The real keepers here, I think, are Rick Moranis and Eugene
Levy, playing a pair of mock-Jewish mashers, both named Barry, with a
particularly grotesque line in woopatter! They have many adventures on the
island and are separated, and their reunion, after much deserved trial, is
actually kind of touching, particularly because of Moranis’s outfit and Levy’s
giant bag of marijuana!
It’s all very brightly filmed by Peter Hannan, whose
versatility is proven in that he shot both this and its polar opposite, Withnail & I! But take your pleasure
where you can with this one, ha ha, because frankly speaking it’s just not very
good! The music is surprisingly terrible – ha ha, The Harder They Come this isn’t – and the script is unbelievable
lazy, both with the jokes and with the politics! At least its sympathies are in
the right place, I suppose, but everything is pretty cartoonish, so “the right
place” is pretty unpinpointable! Finally, and most damnably perhaps, is that
the picture suffers from a noticeable lack of pep!

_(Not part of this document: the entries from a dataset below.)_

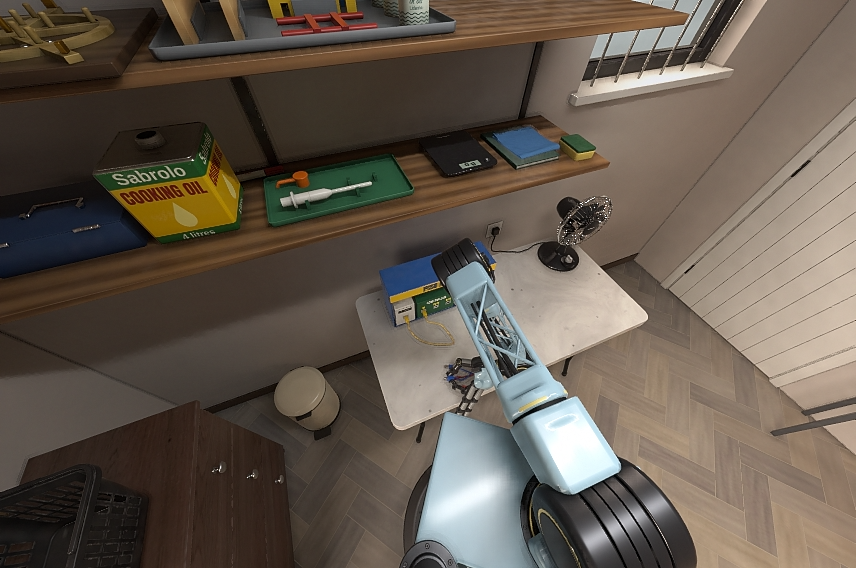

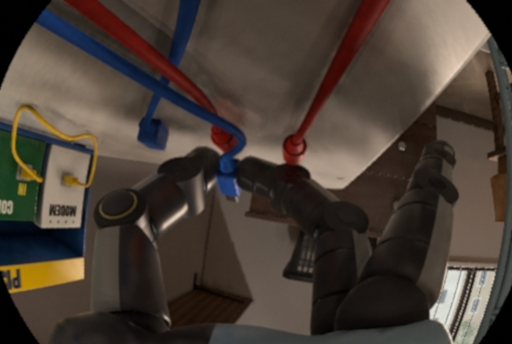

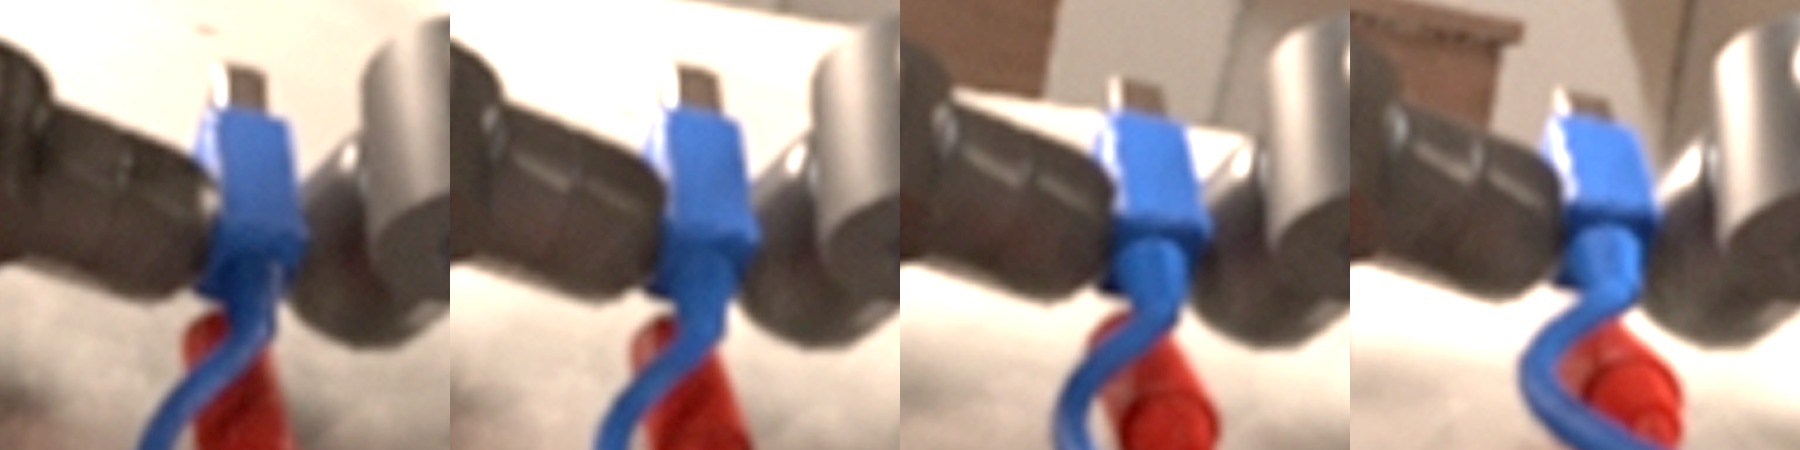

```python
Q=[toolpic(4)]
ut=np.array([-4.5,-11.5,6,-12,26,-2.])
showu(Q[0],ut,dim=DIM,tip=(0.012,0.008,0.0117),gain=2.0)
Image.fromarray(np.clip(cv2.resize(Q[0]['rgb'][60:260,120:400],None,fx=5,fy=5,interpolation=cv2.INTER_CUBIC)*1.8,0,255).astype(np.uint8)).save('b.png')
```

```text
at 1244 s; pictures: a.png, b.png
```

Poor Twiggy – this is one of the most undeveloped female
roles in modern American cinema, and that’s saying a lot! It’s not much better
for Williams though, whose character is frequently something of a jerk! But not
a jerk chicken, ha ha! So I’m sorry to say that, while at least the location is
far more colourful, the mis- or under-used network stars and the croakball of a
script will keep you away from that mellow place you should be in with such a
movie! I give Club Paradise one
parasailing mishap!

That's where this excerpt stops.